Pflege zu Hause organisieren: der praktische Aufbau

Die meisten Familien starten spontan: Man springt ein, wenn etwas fehlt. Das funktioniert einige Monate. Danach hilft eine echte Struktur – sonst hängt alles an einer Person.

6 Minuten Lesezeit Aktualisiert am 04. August 2026 Fachliche Prüfung ausstehend
Ein Schlüsselbund wird über einen Küchentisch weitergegeben

Das Wichtigste in Kürze

  • Aufgaben schriftlich verteilen, nicht mündlich vermuten.
  • Externe Dienste früh einbinden, damit sie bekannt sind, bevor es dringend wird.
  • Ein zentraler Ordner spart in jeder Krise Stunden.

Schritt 1: Bedarf sichtbar machen

Notieren Sie eine Woche lang, wann welche Hilfe nötig war.
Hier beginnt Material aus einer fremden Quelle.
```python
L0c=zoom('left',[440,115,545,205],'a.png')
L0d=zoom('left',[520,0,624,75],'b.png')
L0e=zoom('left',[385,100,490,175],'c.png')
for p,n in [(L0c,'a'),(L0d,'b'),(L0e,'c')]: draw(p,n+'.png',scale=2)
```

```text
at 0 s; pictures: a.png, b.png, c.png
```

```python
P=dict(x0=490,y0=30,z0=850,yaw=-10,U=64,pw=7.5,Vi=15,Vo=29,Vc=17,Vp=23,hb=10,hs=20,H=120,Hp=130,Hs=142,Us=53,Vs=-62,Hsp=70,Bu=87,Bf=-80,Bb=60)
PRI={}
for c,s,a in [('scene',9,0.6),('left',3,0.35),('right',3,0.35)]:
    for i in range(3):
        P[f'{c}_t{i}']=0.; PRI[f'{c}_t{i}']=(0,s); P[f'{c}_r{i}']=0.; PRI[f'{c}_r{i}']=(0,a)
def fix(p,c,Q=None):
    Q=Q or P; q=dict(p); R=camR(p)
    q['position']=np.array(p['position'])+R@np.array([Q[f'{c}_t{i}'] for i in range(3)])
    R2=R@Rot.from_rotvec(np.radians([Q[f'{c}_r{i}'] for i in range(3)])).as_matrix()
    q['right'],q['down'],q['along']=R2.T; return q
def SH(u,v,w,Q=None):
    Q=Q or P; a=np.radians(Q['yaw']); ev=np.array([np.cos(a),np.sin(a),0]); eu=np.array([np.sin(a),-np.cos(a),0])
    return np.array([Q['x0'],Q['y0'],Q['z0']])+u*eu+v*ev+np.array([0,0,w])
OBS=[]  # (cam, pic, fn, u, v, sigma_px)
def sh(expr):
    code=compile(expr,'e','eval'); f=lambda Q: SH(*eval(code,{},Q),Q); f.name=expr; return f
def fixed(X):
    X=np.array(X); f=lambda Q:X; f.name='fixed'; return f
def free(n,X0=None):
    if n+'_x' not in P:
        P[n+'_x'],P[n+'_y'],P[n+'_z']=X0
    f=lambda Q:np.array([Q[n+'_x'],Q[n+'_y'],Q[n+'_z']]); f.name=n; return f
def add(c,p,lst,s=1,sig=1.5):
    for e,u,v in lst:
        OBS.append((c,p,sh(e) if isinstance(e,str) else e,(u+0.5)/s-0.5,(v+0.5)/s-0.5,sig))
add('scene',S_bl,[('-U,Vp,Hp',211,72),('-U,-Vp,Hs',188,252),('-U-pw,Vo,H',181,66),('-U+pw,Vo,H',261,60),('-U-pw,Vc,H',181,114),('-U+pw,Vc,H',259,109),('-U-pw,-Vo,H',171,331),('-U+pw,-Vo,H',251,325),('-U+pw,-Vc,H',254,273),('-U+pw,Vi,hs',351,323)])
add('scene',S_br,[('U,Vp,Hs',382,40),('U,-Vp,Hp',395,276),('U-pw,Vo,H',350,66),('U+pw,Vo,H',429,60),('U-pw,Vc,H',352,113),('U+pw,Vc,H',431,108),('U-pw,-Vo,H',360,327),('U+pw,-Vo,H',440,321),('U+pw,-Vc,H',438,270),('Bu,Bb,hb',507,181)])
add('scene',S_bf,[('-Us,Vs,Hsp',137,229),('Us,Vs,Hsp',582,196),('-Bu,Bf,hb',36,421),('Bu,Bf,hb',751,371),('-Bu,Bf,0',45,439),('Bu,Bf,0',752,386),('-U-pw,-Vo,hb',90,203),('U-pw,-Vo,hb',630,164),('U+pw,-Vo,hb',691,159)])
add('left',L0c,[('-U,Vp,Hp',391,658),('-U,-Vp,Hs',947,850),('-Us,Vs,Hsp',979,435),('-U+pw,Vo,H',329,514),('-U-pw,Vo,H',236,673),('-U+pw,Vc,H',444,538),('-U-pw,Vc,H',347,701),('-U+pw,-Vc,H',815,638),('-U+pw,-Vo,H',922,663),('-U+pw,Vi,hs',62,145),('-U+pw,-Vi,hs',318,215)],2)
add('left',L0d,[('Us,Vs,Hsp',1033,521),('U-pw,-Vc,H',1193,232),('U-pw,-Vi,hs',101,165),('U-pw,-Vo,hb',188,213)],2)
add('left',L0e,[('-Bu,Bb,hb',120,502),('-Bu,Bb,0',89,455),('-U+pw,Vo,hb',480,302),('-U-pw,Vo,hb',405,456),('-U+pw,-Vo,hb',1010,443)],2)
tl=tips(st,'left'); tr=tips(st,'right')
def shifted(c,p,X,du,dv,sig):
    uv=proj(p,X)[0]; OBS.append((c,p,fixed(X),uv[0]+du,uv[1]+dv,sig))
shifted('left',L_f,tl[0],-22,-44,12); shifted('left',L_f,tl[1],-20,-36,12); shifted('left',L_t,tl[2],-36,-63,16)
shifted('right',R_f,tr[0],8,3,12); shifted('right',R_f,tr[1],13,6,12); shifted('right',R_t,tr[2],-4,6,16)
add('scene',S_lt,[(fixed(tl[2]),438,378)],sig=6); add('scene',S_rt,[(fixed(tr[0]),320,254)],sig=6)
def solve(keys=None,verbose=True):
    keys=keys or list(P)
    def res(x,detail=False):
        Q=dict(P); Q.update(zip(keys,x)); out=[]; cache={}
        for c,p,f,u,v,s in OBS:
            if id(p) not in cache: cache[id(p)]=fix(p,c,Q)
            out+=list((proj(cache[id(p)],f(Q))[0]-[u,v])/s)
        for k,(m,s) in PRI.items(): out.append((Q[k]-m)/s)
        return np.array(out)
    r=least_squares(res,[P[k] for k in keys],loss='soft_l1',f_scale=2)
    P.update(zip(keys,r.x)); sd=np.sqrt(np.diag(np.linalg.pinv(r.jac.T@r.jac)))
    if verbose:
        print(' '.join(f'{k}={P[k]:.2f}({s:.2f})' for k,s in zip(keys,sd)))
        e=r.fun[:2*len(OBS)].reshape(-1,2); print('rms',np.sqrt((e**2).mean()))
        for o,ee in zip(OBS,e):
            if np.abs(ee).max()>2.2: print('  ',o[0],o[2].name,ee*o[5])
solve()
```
Daraus entsteht ein realistischer Wochenplan – und die Grundlage für die Pflegebegutachtung.

Schritt 2: Aufgaben verteilen

  • Wer übernimmt Arzttermine und Rezepte?
  • Wer kümmert sich um Anträge und Post?
  • Wer kauft ein, wer kocht, wer putzt?
  • Wer ist an Wochenenden erreichbar?
  • Wer unterstützt finanziell, wenn niemand vor Ort wohnt?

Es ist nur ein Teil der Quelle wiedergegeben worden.